Rsg Production

Laurent dans le vent

 
(Drifting Laurent)
 

2025

FR                   EN

 

Porté par le vent, Laurent se retrouve au milieu d’une vallée isolée, dans la station haute-alpine des Orres. On ne sait pas trop d’où il vient, on ne sait pas trop où il va, on ne sait pas trop ce qu’il veut ; mais lui non plus. Soutenu par l’ACID, « Laurent dans le vent » est le deuxième long-métrage du trio Anton Balekdjian, Léo Couture et Mattéo Eustachon ; et ce film, plutôt atypique dans son fond et dans sa trame, a une patte clairement indépendante.

L’histoire est donc celle de ce Laurent, jeune adulte on ne peut plus perdu dans la vie. Sans ami, sans travail, sans abri, somme toute sans attache, ce garçon erre sans but. Jusqu’à ce qu’il croise la route de gens estimant eux aussi fuir voire passer à côté de leur propre existence. Ainsi de Lola, neurasthénique et si solitaire femme du troisième âge ; ainsi de Farès, mélancolique saisonnier qui souhaite tenter sa chance à Marseille ; ainsi de Sophia, branchée new age mais fatiguée et blessée par des années bien ailleurs ; ainsi de Santiago, maladivement timide geek qui se réfugie dans sa passion pour les vikings ; ainsi d’autres encore…

Mettant à nu des personnes extrêmement marginales – de surcroît inspirées de réelles rencontres qu’ont faites les réalisateurs lors de leurs repérages (actrices et acteurs inclus) –, « Laurent dans le vent » retrace, à première vue, le parcours de ce que l’on qualifierait grossièrement et péjorativement de cas sociaux, d’individus reclus et exclus (souvent involontairement) de la société et du temps. Néanmoins, ces « cassos », certes pleins de « bizarreries » (aux yeux d’on ne sait qui d’ailleurs), sont des êtres humains comme tout le monde, traversés par les mêmes angoisses existentielles que n’importe qui. Toutes et tous alternent entre espoirs et désillusions mais continuent de vivre malgré tout.

Et ce qui les fait tenir, ce sont leurs passe-temps, mais aussi et surtout leurs quelques relations. Ces mêmes gens qui paraissent déracinés prennent ainsi peu à peu racine auprès des autres. Et c’est notamment le cas de Laurent qui finit par comprendre, durant ce doux, elliptique et étrange film, que la vie commence là où on le décide.

Axel Chevalier

 

Driven by the wind, Laurent finds himself in the middle of an isolated valley, in the high-alpine resort of Les Orres. We’re not quite sure where he comes from, we’re not quite sure where he’s going, we’re not quite sure what he wants – and neither is he. “Drifting Laurent” is the second feature film by the trio of Anton Balekdjian, Léo Couture, and Mattéo Eustachon; and this film, quite atypical in its subject matter and plot, has a distinctly independent style.

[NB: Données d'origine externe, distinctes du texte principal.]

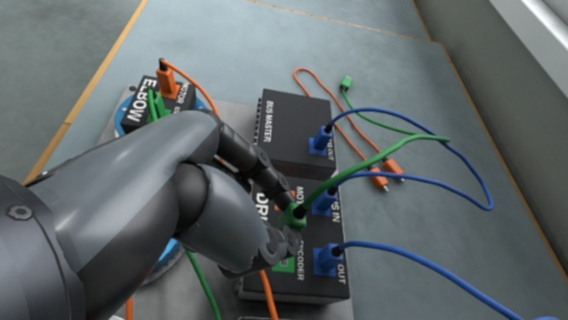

The story, then, is that of Laurent, a young adult who is utterly lost in life. With no friends, no job, no home – in short, no ties – this young man wanders aimlessly. Until he crosses paths with people who, like him, feel they are fleeing from or even missing out on their own lives. Take Lola for example, a neurasthenic and deeply lonely elderly woman; or Farès, a melancholic seasonal worker hoping to try his luck in Marseille; or Sophia, a trendy New Age type who is weary and scarred by years spent far away; or Santiago, a painfully shy geek who takes refuge in his passion for Vikings; along with others…

By bringing to light the lives of people on the very margins of society, who, moreover, are inspired by real encounters the filmmakers had during their location scouting (including the actors and actresses), “Drifting Laurent” chronicles, at first glance, the journey of what one might crudely and pejoratively call ‘social cases’ – reclusive individuals excluded (often involuntarily) from society and the times. Nevertheless, these ‘losers’, though certainly full of ‘quirks’ (in the eyes of who knows whom, for that matter), are human beings like everyone else, going through the same existential anxieties as anyone. Each and every one of them moves between hope and disillusionment but continues to live on despite it all.

And what keeps them going are their hobbies, but also (and above all) their few relationships. These same people, who seem uprooted, gradually put down roots among others. This is particularly true of Laurent, who eventually comes to understand, over the course of this gentle, elliptical, and strange film, that life begins wherever you choose it to.